Why “regulatory alignment” must apply to the whole of the UK after Brexit

The one thing which no unionist could ever contemplate Brexit delivering is the break-up of the United Kingdom.

By Adam Tomkins

Brexit, like all major change, brings both risks and opportunities. The role of government is to mitigate the former and to seize and magnify the latter. But perhaps even more elemental is the obligation not to add unnecessary risks that can be avoided altogether.

Whatever Brexit turns out to deliver in terms of Britain’s future trading relationship with the EU27 and, indeed, with the world beyond, the one thing which no unionist — and therefore no Conservative — could ever contemplate Brexit delivering is the break-up of the United Kingdom.

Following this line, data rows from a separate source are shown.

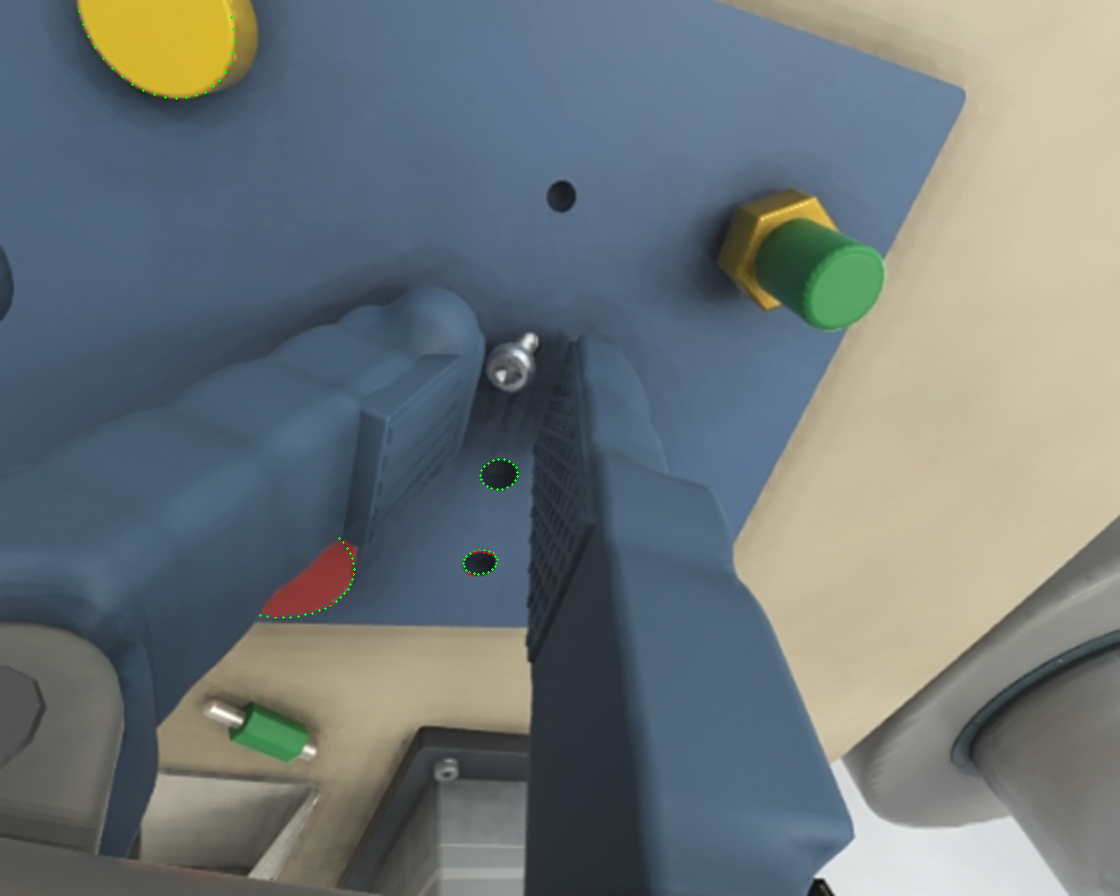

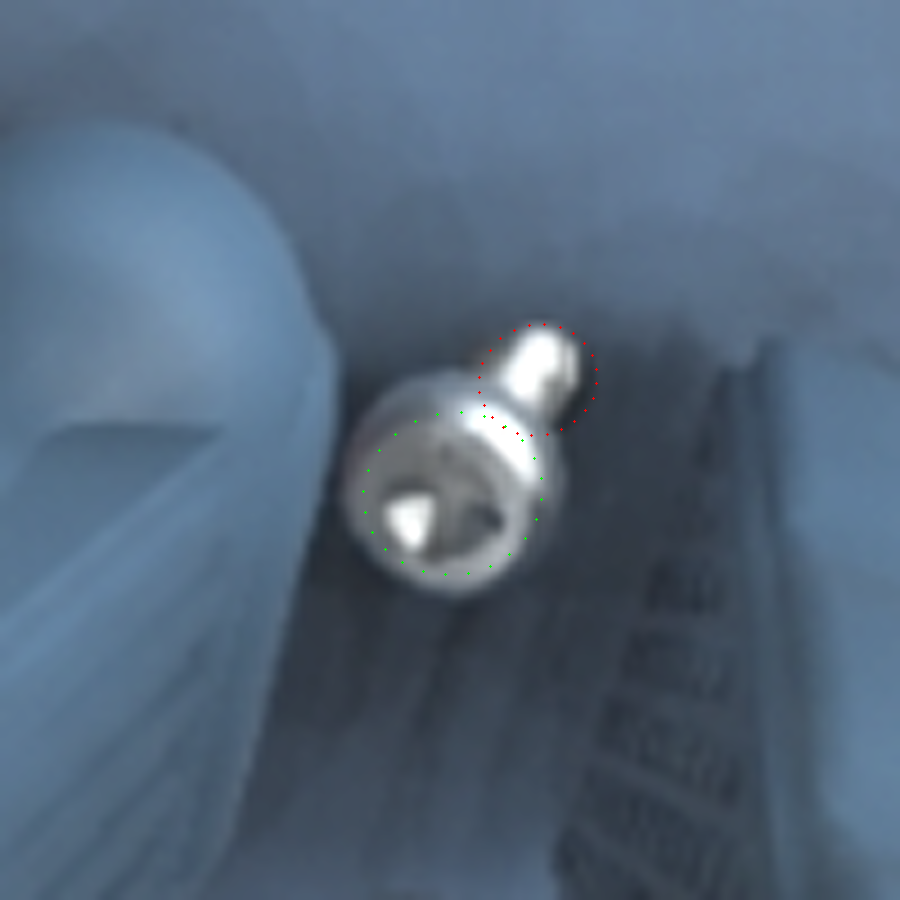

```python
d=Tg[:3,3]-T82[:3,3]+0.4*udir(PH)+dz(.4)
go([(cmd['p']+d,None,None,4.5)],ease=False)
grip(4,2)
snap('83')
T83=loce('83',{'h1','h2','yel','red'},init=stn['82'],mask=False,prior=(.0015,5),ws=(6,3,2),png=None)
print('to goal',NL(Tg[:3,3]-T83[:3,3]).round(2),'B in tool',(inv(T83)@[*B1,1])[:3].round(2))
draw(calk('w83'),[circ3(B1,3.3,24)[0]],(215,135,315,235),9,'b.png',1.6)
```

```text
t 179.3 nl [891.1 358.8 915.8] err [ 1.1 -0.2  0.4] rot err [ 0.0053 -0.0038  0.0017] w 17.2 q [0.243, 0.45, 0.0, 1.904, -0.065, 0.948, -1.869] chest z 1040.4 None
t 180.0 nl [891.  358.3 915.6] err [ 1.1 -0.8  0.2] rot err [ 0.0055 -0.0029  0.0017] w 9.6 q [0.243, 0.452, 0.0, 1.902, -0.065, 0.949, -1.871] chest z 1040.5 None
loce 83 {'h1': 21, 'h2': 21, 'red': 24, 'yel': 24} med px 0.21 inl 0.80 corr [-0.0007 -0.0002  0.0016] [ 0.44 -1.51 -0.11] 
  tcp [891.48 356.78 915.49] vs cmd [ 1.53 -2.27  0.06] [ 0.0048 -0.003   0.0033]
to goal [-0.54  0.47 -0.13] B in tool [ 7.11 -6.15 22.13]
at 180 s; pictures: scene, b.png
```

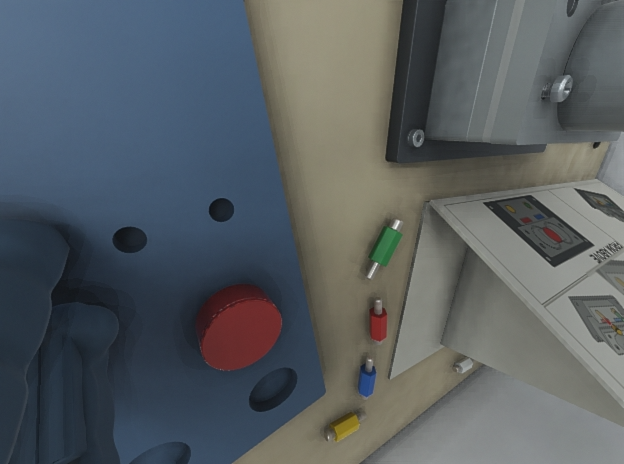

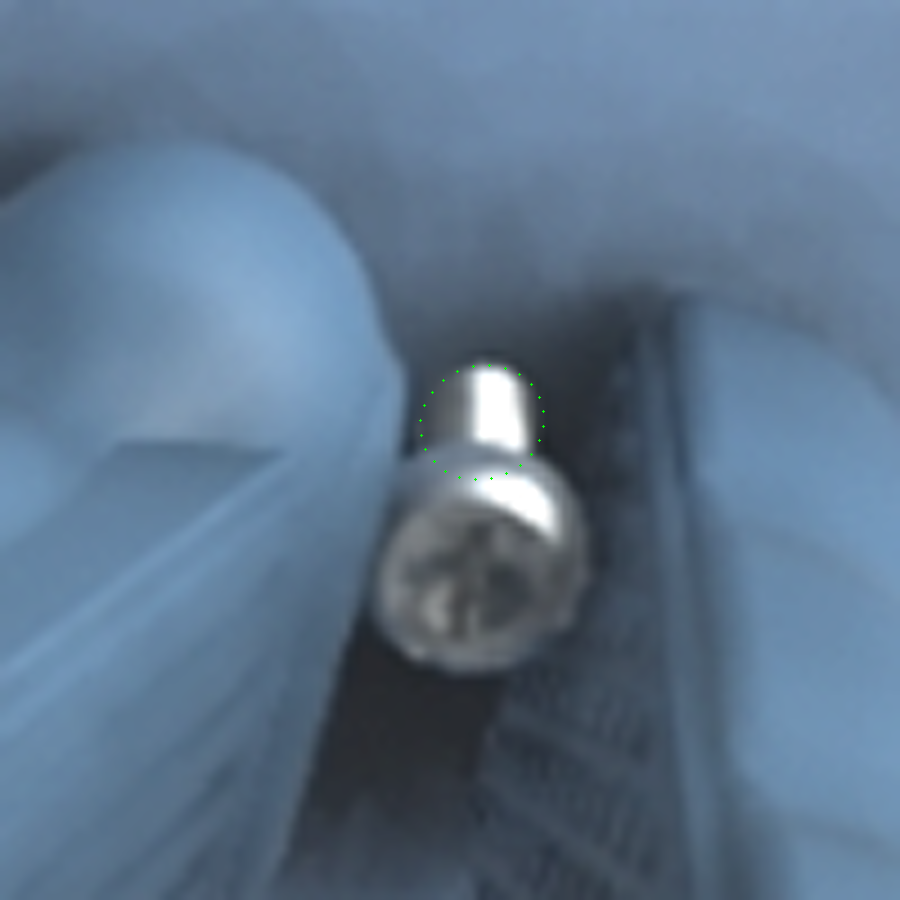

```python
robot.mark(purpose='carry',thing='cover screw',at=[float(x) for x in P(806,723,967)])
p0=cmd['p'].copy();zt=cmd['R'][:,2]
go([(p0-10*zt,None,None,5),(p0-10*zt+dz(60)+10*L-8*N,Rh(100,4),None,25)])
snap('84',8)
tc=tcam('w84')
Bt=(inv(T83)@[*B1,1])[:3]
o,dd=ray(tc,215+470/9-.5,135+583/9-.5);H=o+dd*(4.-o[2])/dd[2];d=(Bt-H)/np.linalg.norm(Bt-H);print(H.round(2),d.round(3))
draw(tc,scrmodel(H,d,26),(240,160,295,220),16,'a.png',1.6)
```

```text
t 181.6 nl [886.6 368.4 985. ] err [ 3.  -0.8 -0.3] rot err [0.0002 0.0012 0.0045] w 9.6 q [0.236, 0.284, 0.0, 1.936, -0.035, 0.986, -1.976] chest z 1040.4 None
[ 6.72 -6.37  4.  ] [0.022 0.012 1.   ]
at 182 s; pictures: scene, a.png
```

In Scotland, where I am a Scottish Conservative MSP, we have grown weary with fighting nationalism. While we may be sick of it, we are more resolute than ever. The threat of independence has not gone away. Ever since 24 June 2016 First Minister Nicola Sturgeon has been seeking to weaponise Brexit to sow the seeds of nationalist division. In her Lancaster House speech the Prime Minister was alive to this, when she underscored that “we will put the preservation of our precious Union at the heart of everything we do”.

Only a month before that speech was delivered Sturgeon’s Scottish National Party administration published a paper, Scotland’s Place in Europe, which argued that even if the UK as a whole was destined to leave the single market and the customs union, Scotland should remain a member of both. This would be a catastrophic outcome for Scotland, which trades four times as much with the rest of the UK as it does with the whole of the EU. But, plainly, it would be a fabulous outcome for the SNP, as it would wrench apart the UK’s single internal market with regulatory standards diverging either side of the Tweed.

We all know that different parts of the UK voted for different outcomes in the EU referendum. The same was true in the Scottish independence referendum in 2014: Glasgow and Dundee voted yes to independence, but both cities are still very much part of the UK. As in 2014, so too in 2016, the only outcome that matters is the overall result. We joined the European Economic Community as one United Kingdom in 1972 and we shall leave the EU as one United Kingdom in 2019. There can be no differentiated deal, with different nations and regions of the UK being treated differently—for that would not make the UK stronger: it would lead directly to its break-up.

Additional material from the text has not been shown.